I just dumped the 218 that accumulated since Friday.
Do you know why those unwanted, unsolicited, unlovely e-mails are called spam? Wikipedia says it is widely believed the term is derived from the 1970 Monty Python SPAM sketch, set in a cafe where nearly every item on the menu includes SPAM luncheon meat. The execssive amount of SPAM mentioned in the sketch became "SPAMming" the dialogue.
I liked the accompanying photo...very Andy Warholish.
Thanks to the both of you for dropping by and commenting.
Randall, that was my thinking exactly. The one I keep pondering, though, is the second one. "Satisfactory" is all we're aspiring to these days? That's like a "C," isn't it? It reminds me as well of something a colleague of mine who teaches Human Sexuality told me once as she was complaining about student papers: "I sure hope they're doing it better than they write about it."

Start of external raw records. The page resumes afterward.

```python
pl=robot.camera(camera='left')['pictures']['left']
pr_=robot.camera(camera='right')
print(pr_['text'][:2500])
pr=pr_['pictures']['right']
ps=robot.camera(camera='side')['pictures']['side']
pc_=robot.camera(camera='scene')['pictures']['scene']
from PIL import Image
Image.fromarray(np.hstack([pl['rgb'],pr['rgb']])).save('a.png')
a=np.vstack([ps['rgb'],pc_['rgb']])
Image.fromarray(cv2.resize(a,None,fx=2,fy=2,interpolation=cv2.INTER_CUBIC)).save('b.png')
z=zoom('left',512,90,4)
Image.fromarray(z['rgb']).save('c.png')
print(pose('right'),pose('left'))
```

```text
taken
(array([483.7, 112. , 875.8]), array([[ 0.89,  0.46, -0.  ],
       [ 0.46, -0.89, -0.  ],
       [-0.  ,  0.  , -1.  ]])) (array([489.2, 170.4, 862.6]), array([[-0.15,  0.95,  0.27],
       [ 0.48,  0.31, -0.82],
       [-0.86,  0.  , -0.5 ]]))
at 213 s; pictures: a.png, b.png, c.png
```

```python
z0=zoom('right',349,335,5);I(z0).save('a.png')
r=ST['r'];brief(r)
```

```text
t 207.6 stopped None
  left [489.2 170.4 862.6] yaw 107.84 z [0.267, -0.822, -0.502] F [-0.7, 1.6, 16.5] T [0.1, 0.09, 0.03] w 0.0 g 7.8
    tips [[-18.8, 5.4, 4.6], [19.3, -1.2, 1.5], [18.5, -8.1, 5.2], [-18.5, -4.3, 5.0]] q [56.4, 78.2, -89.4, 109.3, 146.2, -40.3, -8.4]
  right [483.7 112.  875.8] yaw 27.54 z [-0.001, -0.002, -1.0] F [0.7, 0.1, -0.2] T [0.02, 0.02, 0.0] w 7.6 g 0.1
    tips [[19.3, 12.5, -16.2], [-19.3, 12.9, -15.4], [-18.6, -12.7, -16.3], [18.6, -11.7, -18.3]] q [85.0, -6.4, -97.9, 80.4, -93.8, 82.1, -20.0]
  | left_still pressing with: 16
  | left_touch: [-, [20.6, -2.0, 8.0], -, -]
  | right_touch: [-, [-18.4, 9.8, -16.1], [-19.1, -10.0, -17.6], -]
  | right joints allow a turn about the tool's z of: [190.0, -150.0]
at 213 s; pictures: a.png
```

Bonnie, welcome if you are new here (or, for that matter, even if you're not) and thanks for the information. I'd suspected that Monty Python might be responsible for its naming, though I'd also considered that it might be some sort of acronym. As for me, I keep the spam in the bulk mail folder just for purposes such as this post: the occasional little ESL-ish slips in syntax and semantics are good for the occasional laugh.